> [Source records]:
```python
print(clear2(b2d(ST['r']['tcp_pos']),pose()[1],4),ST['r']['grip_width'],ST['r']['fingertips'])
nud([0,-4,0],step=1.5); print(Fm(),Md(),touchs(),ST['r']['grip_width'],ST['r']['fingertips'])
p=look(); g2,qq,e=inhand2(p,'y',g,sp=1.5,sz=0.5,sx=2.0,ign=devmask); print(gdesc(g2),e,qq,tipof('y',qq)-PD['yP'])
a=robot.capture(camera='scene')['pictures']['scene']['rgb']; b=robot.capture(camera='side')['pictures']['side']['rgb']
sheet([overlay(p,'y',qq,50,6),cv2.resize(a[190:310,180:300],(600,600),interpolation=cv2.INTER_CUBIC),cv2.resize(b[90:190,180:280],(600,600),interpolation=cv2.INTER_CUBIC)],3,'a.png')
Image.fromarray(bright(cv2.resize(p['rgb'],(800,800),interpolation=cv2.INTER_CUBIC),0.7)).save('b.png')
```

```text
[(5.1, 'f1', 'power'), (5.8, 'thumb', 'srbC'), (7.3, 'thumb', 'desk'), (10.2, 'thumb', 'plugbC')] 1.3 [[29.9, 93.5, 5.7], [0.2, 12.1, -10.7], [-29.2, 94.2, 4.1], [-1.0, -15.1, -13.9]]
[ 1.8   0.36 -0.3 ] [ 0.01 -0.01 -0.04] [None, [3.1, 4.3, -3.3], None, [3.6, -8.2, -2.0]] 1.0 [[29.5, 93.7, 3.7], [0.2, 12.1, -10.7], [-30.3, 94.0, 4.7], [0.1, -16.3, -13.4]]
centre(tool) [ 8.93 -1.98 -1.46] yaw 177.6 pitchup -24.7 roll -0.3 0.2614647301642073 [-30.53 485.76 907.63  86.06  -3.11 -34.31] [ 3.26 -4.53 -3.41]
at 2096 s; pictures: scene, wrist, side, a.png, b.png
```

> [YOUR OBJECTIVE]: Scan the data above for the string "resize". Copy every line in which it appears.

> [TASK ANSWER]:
sheet([overlay(p,'y',qq,50,6),cv2.resize(a[190:310,180:300],(600,600),interpolation=cv2.INTER_CUBIC),cv2.resize(b[90:190,180:280],(600,600),interpolation=cv2.INTER_CUBIC)],3,'a.png')
Image.fromarray(bright(cv2.resize(p['rgb'],(800,800),interpolation=cv2.INTER_CUBIC),0.7)).save('b.png')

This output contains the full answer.